Miskin itu memalukan 3

Belanja mahar fantastis

“Halo, Ma, paketnya sudah datang?”

Tanyaku pada mama lewat sambungan telepon.

“Sudah, Fi, makasih, ya,” terdengar sahutan mama dari seberang. Aku membelikan baju gamis dan tas baru untuk mama via online. Aku tahu mama pasti tidak memiliki uang untuk membeli gamis baru, makanya aku membelikannya. Alasannya biar pantas nanti kalau datang di acara lamaran sekaligus pertunangan aku. Agar aku tidak malu dan mama juga tidak minder.

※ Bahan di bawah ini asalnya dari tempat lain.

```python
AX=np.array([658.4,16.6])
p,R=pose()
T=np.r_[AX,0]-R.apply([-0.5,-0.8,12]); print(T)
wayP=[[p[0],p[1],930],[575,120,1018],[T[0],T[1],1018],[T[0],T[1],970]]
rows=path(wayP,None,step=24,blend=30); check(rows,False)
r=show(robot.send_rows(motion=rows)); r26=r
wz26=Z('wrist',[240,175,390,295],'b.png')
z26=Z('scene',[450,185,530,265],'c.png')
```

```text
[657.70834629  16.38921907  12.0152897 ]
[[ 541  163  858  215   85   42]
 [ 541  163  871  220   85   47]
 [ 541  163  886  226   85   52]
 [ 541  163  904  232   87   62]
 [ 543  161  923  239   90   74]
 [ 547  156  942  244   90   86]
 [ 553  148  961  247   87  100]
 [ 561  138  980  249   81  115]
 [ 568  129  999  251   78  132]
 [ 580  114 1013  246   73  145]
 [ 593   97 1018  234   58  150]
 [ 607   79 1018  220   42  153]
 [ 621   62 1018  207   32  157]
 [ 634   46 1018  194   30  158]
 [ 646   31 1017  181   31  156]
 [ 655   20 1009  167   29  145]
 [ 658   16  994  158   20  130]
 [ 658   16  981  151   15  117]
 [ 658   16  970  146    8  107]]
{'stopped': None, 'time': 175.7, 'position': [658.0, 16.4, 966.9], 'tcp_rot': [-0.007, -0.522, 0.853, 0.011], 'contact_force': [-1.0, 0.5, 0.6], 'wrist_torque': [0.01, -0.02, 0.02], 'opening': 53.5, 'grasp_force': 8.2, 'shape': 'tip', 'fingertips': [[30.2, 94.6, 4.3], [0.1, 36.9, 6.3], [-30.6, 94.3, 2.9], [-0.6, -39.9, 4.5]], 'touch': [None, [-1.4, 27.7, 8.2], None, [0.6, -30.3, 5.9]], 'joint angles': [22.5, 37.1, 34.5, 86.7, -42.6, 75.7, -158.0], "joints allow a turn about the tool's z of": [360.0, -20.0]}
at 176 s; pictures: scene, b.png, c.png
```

Meskipun acaranya nanti hanya dihadiri oleh keluarga dekat saja, Ruly telah membooking private room di sebuah restoran untuk acara lamaran ini. Aku juga memakai jasa MUA untuk merias wajahku. Meskipun hanya lamaran aku ingin tampil perfect dan jangan sampai mengecewakan keluarga Ruly. Saudara-saudara Ruly harus mendapat kesan bahwa calon istrinya Ruly adalah seorang pegawai Bank yang cantik dan elegan. Mini dekorasi dan makanan juga sudah dipesan sekalian. Kudengar Ruly merogoh kocek sekitar dua puluh juta lebih untuk acara sederhana ini.

“Nanti dipakai pas acara lamaran aku, ya, Ma.”

“Iya, Fi ….”

“Bagus, nggak?”

“Bagus banget.”

“Kok mama nggak bilang suka?”

“Suka banget, kok, Fi, nanti mama pakai ke acaramu ….”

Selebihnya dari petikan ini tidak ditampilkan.